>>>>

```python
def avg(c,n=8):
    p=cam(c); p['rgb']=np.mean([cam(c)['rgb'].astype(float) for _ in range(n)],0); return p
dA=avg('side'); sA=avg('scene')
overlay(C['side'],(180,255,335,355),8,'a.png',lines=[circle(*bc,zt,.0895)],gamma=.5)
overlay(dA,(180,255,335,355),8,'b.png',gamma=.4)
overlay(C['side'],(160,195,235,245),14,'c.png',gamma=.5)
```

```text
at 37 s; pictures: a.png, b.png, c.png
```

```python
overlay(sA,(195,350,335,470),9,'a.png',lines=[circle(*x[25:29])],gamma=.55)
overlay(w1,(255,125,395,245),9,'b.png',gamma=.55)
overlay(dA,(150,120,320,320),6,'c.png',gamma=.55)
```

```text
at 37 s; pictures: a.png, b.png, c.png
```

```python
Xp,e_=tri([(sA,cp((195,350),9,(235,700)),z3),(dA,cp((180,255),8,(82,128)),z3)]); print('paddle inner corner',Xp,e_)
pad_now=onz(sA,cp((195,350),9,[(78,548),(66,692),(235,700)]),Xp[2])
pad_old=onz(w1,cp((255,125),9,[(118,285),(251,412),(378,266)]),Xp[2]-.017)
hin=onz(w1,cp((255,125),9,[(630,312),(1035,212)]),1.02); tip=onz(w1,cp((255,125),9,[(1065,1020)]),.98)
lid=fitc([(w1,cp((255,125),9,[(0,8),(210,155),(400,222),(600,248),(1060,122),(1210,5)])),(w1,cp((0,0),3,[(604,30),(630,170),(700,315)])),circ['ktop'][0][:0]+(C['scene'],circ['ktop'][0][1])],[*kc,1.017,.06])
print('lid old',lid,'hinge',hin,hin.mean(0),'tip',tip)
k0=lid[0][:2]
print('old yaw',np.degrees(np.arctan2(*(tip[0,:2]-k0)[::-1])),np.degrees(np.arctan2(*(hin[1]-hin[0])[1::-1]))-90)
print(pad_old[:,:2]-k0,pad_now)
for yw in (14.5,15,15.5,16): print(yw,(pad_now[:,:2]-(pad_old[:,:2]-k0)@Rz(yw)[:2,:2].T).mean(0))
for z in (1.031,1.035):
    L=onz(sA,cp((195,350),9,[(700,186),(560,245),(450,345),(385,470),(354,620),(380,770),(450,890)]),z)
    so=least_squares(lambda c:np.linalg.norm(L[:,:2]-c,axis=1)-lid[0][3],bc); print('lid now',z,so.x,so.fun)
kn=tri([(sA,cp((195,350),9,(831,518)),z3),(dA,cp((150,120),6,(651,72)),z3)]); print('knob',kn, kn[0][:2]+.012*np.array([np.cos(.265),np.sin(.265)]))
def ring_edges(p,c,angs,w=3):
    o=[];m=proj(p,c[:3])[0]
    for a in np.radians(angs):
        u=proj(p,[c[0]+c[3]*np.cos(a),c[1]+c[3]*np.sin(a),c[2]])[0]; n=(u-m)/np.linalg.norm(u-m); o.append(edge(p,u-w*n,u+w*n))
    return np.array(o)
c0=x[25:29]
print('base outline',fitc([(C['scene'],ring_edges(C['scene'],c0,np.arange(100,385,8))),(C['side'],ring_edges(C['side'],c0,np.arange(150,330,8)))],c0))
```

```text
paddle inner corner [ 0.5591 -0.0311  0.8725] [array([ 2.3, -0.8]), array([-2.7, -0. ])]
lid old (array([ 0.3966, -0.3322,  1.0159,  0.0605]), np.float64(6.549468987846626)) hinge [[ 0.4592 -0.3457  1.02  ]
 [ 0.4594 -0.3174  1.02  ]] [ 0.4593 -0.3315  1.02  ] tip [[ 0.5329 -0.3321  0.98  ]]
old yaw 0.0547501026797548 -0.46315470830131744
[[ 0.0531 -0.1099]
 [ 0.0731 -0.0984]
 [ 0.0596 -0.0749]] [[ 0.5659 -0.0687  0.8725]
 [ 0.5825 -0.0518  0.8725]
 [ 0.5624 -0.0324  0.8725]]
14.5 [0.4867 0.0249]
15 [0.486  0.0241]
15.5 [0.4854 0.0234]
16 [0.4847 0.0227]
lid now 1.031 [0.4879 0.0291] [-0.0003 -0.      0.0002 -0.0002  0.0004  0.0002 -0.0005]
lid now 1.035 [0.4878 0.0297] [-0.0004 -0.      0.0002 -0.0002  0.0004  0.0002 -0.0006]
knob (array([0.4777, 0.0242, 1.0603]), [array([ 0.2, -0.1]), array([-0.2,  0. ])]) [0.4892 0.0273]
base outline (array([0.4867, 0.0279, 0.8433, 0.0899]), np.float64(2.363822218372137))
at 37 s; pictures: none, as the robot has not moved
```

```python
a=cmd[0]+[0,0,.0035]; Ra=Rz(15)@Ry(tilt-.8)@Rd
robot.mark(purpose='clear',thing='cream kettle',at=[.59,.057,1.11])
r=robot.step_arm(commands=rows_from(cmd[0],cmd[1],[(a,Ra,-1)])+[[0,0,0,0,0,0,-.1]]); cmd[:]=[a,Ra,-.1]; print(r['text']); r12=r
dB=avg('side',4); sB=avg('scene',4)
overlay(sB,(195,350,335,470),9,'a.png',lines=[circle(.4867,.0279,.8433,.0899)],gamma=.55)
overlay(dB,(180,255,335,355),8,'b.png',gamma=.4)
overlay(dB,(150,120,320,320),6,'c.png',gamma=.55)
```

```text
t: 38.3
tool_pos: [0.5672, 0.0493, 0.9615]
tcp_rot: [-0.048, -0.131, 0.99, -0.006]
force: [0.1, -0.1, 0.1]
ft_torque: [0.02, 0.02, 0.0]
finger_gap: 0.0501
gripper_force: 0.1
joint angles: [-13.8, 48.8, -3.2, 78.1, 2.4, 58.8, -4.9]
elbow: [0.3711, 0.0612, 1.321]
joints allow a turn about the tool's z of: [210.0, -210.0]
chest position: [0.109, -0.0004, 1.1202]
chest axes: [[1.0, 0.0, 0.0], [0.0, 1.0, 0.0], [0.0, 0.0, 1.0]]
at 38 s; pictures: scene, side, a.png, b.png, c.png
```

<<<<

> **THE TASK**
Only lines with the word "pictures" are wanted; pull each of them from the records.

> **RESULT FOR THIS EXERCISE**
at 37 s; pictures: a.png, b.png, c.png
at 37 s; pictures: a.png, b.png, c.png
at 37 s; pictures: none, as the robot has not moved
at 38 s; pictures: scene, side, a.png, b.png, c.png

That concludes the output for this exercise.